I added Audiobookshelf to the homelab this week, and keeping true to GitOps the entire deployment lives in Git. No manual kubectl apply, no clicking around a dashboard. If it is running on my cluster there is a YAML file somewhere that says so. This is true for all my self hosted apps.

The rule I try to hold myself to: kubectl is for troubleshooting and ad hoc testing only. Flux is the one making sure the cluster matches what is committed to the repo, no matter what I or anyone else deploys by hand.

Here is how the process went; including the mistakes and troubleshooting.


Stage One: Getting It Running

First step was the basic scaffolding. I created a directory for Audiobookshelf under apps/base, then built four manifests: a namespace, a deployment, a service, and a config map.
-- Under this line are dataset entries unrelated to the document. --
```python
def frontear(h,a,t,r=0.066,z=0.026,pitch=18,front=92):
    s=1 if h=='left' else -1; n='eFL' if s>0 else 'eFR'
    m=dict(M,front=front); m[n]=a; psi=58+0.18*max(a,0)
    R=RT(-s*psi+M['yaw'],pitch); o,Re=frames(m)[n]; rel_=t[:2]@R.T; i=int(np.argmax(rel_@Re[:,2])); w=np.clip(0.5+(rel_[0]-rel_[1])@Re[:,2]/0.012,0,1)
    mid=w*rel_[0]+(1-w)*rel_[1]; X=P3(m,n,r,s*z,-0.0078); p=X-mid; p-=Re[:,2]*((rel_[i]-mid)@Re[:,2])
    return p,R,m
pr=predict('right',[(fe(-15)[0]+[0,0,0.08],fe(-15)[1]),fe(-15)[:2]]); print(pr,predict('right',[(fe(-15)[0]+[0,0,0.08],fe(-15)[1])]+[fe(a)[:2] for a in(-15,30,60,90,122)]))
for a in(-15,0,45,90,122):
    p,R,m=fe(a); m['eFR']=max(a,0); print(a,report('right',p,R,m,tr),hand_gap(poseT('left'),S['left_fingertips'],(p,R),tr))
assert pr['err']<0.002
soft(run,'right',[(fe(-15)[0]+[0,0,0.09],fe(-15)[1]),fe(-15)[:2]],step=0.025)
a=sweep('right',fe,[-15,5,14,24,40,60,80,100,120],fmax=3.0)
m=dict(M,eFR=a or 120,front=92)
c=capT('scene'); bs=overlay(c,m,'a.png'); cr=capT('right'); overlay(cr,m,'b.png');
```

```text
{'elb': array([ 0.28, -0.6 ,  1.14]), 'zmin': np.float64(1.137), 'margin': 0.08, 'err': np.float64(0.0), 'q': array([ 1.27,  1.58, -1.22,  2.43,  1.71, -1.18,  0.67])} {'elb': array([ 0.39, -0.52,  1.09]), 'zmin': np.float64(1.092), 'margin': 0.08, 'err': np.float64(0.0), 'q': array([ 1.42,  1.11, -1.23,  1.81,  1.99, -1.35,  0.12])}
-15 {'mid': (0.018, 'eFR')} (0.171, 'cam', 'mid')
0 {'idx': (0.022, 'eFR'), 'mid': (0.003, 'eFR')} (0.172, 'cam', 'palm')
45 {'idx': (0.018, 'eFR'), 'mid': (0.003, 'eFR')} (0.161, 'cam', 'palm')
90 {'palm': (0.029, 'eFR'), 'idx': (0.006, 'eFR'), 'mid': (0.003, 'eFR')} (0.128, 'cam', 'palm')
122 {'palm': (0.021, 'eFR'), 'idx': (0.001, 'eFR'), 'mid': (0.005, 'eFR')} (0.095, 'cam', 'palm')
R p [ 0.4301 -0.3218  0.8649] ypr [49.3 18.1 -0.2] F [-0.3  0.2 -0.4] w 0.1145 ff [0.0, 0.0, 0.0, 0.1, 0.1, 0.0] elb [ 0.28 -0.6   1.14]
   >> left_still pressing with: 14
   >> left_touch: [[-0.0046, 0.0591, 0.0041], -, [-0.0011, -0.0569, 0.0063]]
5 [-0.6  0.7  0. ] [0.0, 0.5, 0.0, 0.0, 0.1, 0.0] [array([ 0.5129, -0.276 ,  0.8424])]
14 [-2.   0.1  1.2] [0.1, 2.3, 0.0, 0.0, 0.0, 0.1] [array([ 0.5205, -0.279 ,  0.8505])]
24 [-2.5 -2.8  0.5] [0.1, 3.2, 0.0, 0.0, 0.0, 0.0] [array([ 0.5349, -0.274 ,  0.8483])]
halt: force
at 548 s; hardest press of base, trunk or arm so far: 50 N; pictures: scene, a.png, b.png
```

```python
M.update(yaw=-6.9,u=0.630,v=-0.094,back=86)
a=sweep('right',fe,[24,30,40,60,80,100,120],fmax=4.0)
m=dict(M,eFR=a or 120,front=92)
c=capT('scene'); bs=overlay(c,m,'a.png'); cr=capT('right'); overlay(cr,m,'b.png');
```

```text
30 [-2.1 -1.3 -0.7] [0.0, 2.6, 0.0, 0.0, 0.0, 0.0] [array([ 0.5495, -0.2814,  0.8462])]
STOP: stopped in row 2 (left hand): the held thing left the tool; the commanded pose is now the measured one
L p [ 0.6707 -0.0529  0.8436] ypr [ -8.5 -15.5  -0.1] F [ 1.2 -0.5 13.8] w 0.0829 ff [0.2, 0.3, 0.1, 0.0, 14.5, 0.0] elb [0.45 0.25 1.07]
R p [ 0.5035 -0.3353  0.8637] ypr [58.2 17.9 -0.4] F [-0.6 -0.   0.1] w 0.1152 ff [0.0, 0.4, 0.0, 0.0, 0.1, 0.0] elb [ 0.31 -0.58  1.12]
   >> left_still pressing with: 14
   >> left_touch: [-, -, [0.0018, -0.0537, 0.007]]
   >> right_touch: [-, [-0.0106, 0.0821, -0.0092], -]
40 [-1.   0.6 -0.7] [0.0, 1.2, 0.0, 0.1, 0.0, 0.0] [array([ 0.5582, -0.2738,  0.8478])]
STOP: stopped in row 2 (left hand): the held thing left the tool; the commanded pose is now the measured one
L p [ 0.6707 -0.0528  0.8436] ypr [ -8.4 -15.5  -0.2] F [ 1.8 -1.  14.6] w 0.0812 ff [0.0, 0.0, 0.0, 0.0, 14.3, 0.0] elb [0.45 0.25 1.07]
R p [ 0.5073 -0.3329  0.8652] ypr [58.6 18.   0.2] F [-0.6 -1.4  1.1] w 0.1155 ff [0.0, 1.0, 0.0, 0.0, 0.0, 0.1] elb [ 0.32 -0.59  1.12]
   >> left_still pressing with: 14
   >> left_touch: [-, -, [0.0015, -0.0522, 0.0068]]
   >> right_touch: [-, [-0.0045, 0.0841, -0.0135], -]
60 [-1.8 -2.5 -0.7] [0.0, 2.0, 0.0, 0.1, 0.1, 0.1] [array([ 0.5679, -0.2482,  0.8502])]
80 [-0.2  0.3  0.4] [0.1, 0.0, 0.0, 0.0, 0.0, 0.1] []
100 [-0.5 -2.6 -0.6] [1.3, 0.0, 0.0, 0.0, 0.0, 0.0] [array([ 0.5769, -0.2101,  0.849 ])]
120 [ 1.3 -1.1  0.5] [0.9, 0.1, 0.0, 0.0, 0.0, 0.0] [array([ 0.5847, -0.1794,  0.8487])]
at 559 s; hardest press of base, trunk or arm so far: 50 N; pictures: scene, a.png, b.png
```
The namespace and service were simple:

apiVersion: v1
kind: Namespace
metadata:
  name: audiobookshelf
apiVersion: v1
kind: Service
metadata:
  name: audiobookshelf
spec:
  ports:
    - port: 3005
  selector:
    app: audiobookshelf
  type: ClusterIP

The config map took a bit more digging. I checked Audiobookshelf's documentation for the environment variables it accepts. PORT is all I need for now, but HOST and NODE_ENV could be used later.

apiVersion: v1
kind: ConfigMap
metadata:
  name: audiobookshelf-configmap
  namespace: audiobookshelf
data:
  PORT: "3005"
apiVersion: apps/v1
kind: Deployment
metadata:
  name: audiobookshelf
spec:
  replicas: 1
  selector:
    matchLabels:
      app: audiobookshelf
  template:
    metadata:
      labels:
        app: audiobookshelf
    spec:
      containers:
        - name: audiobookshelf
          image: ghcr.io/advplyr/audiobookshelf:v2.35.1
          ports:
            - containerPort: 3005
          envFrom:
            - configMapRef:
                name: audiobookshelf-configmap

A kustomization file tied the four manifests together, and a matching entry under apps/staging wired it into Flux.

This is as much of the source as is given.